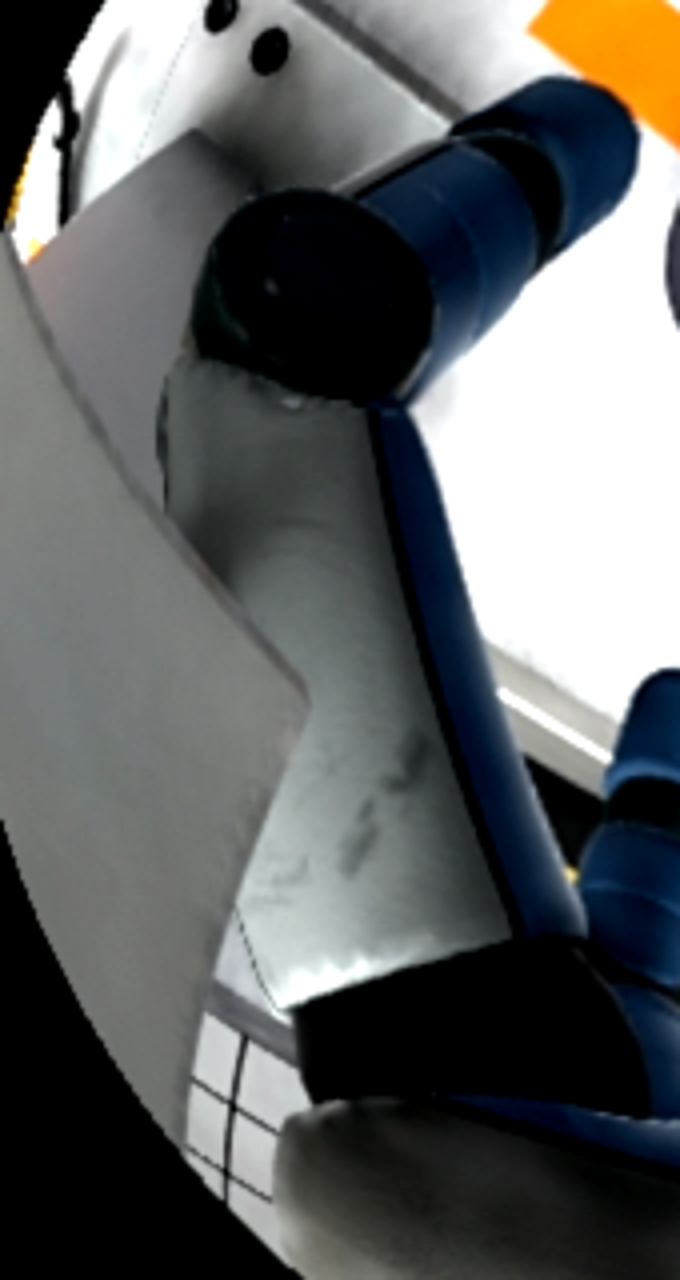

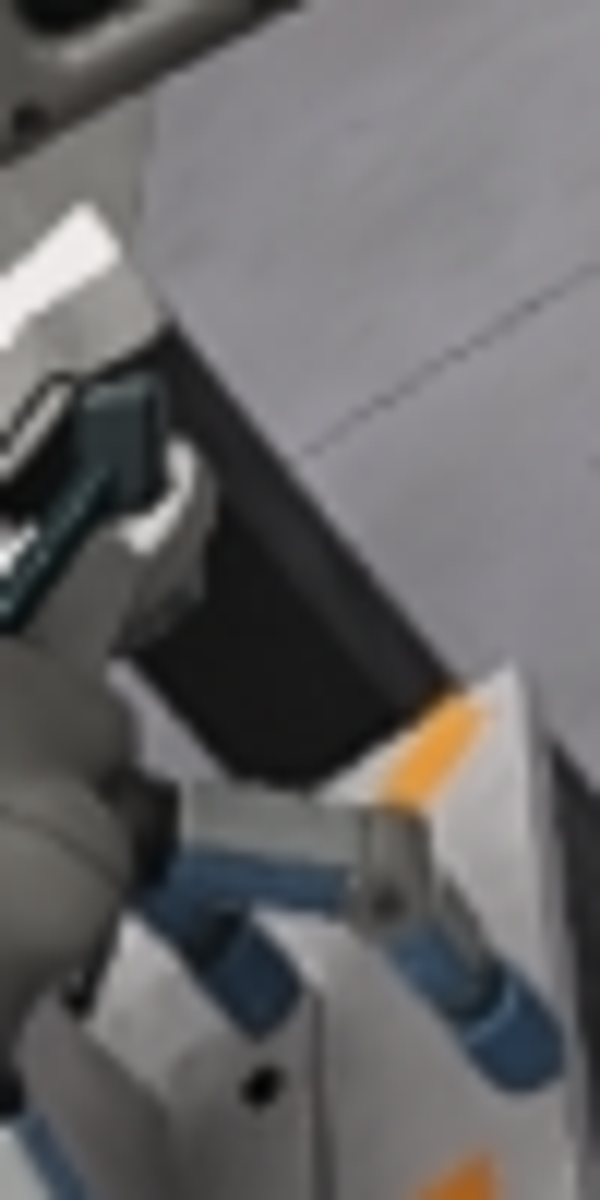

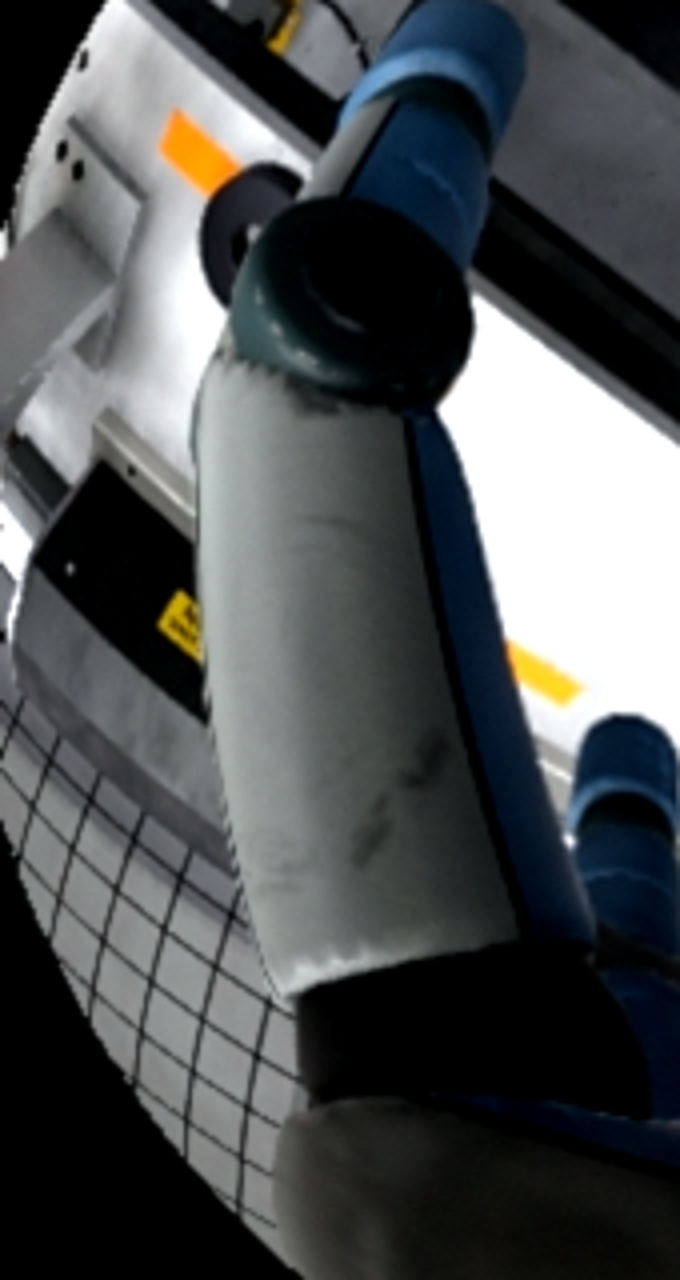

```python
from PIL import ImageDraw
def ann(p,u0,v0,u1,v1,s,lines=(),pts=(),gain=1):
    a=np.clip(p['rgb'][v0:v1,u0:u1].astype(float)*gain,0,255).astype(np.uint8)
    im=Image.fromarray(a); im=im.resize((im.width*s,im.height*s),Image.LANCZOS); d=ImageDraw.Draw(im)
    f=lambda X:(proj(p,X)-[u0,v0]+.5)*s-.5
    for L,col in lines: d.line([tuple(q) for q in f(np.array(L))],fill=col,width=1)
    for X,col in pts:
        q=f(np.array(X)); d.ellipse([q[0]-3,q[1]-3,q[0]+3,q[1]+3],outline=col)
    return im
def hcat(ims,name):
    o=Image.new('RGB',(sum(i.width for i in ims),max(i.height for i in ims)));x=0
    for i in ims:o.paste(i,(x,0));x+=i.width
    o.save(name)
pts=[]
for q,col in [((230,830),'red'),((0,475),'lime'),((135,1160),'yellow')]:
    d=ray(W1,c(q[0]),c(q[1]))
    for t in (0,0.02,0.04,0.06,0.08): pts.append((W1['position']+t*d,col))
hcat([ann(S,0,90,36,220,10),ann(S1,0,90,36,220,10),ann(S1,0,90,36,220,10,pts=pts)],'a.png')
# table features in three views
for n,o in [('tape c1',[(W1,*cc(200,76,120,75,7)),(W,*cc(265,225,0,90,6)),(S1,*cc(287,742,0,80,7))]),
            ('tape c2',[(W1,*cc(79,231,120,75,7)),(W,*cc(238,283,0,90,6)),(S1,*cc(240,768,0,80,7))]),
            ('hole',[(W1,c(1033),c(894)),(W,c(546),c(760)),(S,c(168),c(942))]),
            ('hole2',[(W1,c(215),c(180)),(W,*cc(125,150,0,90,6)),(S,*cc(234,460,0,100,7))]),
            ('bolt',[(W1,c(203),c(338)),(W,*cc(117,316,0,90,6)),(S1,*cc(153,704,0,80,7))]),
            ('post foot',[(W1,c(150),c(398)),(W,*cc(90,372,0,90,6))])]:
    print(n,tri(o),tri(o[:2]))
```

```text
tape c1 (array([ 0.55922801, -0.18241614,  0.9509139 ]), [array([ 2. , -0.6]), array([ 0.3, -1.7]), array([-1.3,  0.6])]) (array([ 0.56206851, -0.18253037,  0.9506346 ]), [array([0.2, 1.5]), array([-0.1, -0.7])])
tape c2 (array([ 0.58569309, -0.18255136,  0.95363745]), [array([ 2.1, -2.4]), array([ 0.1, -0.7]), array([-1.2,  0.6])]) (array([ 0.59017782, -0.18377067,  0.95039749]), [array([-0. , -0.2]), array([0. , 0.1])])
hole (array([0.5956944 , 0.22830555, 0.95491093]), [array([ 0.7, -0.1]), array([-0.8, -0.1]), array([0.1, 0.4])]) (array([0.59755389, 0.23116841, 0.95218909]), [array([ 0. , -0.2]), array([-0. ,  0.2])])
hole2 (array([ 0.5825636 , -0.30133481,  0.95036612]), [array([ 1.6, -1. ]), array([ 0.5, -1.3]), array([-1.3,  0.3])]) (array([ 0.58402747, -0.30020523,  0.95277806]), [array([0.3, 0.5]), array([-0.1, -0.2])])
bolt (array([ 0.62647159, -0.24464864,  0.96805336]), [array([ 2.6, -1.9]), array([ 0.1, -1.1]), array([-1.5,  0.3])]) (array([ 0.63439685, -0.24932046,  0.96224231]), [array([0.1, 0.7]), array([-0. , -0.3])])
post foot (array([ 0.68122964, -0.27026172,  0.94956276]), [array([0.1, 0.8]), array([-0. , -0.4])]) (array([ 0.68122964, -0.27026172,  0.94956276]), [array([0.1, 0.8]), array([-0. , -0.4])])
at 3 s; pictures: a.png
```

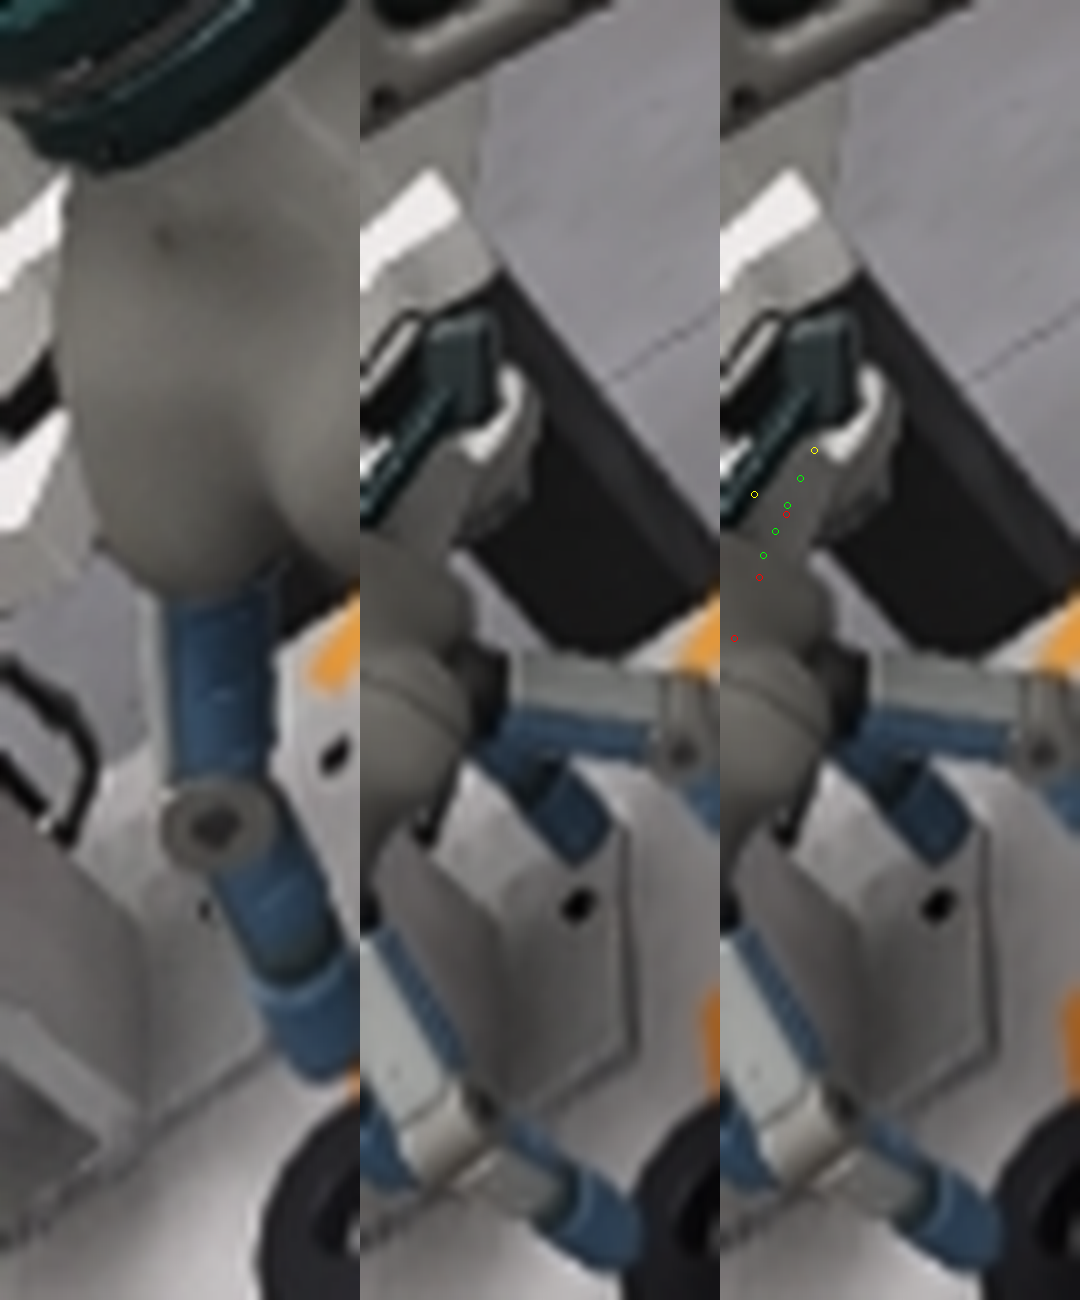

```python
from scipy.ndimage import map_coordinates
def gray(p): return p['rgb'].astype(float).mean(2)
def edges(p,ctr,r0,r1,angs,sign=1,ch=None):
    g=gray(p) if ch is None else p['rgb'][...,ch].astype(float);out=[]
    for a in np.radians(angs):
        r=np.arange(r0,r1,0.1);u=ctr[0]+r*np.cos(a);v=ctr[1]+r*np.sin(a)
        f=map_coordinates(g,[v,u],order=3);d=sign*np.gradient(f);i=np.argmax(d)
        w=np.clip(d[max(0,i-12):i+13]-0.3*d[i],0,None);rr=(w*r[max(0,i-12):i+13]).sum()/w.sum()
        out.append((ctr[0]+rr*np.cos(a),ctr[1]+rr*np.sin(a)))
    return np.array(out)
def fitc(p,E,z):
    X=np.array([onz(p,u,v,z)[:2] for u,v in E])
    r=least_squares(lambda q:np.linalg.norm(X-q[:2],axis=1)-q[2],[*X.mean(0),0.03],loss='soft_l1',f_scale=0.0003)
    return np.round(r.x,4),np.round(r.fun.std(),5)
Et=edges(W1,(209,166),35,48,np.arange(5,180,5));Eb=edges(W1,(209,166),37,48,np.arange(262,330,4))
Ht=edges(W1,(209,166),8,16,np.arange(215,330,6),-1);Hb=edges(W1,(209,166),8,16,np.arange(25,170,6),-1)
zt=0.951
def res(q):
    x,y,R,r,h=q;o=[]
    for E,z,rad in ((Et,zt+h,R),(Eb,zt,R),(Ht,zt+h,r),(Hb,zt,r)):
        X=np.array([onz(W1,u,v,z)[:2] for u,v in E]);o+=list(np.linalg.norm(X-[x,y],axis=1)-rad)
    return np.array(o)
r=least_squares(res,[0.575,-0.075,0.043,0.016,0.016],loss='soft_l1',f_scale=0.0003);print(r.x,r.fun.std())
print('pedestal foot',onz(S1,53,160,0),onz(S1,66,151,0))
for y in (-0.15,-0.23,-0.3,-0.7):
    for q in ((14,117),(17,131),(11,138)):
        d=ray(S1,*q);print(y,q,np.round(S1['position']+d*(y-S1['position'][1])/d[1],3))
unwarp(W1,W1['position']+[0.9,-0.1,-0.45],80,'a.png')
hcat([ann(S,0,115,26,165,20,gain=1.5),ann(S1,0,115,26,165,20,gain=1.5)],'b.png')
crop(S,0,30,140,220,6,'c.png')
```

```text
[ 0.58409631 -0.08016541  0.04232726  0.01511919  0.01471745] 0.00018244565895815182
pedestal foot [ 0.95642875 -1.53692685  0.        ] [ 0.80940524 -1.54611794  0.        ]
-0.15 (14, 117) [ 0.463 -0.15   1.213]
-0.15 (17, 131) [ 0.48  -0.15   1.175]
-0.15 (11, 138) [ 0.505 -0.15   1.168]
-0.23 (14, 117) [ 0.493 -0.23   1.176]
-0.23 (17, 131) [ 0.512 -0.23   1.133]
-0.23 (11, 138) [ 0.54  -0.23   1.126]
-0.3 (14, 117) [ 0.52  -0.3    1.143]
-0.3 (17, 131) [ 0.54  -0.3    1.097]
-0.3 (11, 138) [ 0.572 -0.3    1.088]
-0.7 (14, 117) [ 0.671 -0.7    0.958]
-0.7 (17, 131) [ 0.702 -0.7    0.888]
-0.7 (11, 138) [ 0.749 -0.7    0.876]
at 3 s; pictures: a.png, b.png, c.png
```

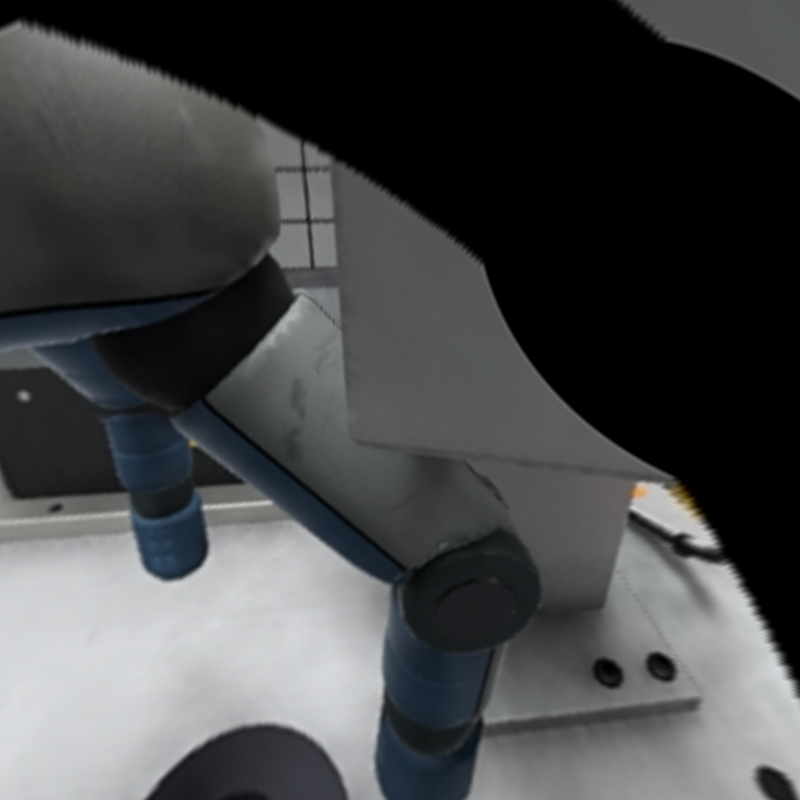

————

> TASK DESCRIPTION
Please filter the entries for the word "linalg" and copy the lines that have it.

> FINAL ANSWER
    r=least_squares(lambda q:np.linalg.norm(X-q[:2],axis=1)-q[2],[*X.mean(0),0.03],loss='soft_l1',f_scale=0.0003)
        X=np.array([onz(W1,u,v,z)[:2] for u,v in E]);o+=list(np.linalg.norm(X-[x,y],axis=1)-rad)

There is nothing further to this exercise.